A voice broke her continuous thoughts, a voice so familiar that a shiver ran down Emily's spine and she instantly regretted turning up unannounced. She twisted around, needing to see her face to truly believe she was there. There was no denying it; wet but most definitely blonde hair, perfectly blue eyes and a towel wrapped around her body.

'Emily?'

It wasn't a surprise that Naomi didn't know it was her until she'd turned to face her. Her usually bright red hair had turned drab and dark when she'd run out of money to dye it. She'd told Gina, when questioned, that she'd wanted a change. The two girls shared eye contact, breathing in the same air for the first time in nearly a year.

'Fuck off I'm busy,' Emily responded, turning back to the garden without much more thought.

She heard the back door close, turned to find the spot, where Naomi was stood, empty. It occurred to her that maybe she'd won. Not that it was a game. But she knew the score. If you saw your ex-partner, you can't be the one to walk away first. A smile crept onto her face whilst the garden became a little tidier.

*

'Fucking explain what you're doing here,' Naomi's voice again from the doorway. Emily ignored her, just pulled the hosepipe up and started watering the garden. The lack of rain over the weekend told her the flowers needed some attention and no matter how nice it was to hear Naomi's voice, she didn't fancy transferring her attention, or anger, to her ex-girlfriend. 'Emily, don't fucking ignore me. This is my fucking house, what the fuck are you doing letting yourself in and turning off my radio?'

Turning off her radio?

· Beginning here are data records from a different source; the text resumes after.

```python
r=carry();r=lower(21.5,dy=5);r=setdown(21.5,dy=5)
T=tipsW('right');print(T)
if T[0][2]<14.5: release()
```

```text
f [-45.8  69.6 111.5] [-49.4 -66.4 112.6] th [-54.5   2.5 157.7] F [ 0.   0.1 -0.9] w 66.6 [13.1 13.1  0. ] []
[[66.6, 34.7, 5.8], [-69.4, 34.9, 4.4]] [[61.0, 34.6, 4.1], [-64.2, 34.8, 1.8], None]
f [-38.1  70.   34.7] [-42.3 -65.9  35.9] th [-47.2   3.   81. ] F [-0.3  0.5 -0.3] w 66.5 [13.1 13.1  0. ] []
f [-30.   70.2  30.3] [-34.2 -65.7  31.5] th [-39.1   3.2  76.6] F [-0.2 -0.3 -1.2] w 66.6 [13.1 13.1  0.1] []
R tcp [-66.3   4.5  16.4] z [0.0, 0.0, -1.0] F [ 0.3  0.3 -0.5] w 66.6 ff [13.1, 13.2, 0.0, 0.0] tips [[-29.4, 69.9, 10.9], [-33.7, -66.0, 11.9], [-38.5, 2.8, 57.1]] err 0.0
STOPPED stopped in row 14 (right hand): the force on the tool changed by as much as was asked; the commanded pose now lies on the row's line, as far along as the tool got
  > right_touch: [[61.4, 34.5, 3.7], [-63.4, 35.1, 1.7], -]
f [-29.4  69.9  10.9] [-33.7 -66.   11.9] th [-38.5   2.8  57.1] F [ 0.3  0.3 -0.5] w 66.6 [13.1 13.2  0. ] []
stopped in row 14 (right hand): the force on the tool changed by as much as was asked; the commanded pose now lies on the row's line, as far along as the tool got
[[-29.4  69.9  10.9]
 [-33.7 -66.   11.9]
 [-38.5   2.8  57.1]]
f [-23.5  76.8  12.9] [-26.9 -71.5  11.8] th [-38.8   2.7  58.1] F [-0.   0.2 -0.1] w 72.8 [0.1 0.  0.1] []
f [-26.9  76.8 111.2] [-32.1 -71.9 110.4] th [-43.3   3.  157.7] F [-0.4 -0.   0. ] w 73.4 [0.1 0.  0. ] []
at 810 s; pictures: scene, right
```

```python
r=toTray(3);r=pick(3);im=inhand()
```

The lack of irony in her arrival left her with a bitter taste. 'I'm tidying up ready for planting summer flowers,' she told her, with a hint of knowing more than Naomi in her voice.

'I could have guessed that, but what are you doing here? This is my house.'

Emily rolled her eyes, not stopping what she was doing. 'I know, I didn't realise you were going to be here since you haven't been home in months.'

'How the fuck do you know that?'

'I,' Emily stopped, lowered onto a small brick wall she'd spent a weekend working on with Gina. The cement had dried out too quickly on the first day so they'd ended up with not enough. It took twice as much as the man at the shop said they needed and even then it came out a little odd shaped. But it was individual, unique and there was nothing Gina liked more. 'I'm just helping out, alright?'

'No, it's not alright. You shouldn't be here.'

'And what makes you have any more right than me?'

'It's my fucking house.'

'That I've been in more times in the last year than you have.'

'What the fuck, Emily, just fuck off.'

'Fine,' Emily raised an eyebrow, showing Naomi that she was only leaving under protest and no matter what she thought, she may have won the game, but she hadn't won the battle. 'Tell Gina I stopped by.'

'Probably won't, but whatever,' Naomi called after her as she wiped her feet on the mat by the door and closed the garden gate behind her.

By the time she'd walked back across town it was almost time for her computer class. She dug around in her bag for any loose change she'd not taken with her the day before and bought herself a packet of crisps and a bar of Dairy Milk. It wasn't a meal, but she couldn't afford anything more. A traitor to her father's constant health food lessons, she made the rest of the journey across town with her barely filled stomach and an ex-girlfriend on her mind.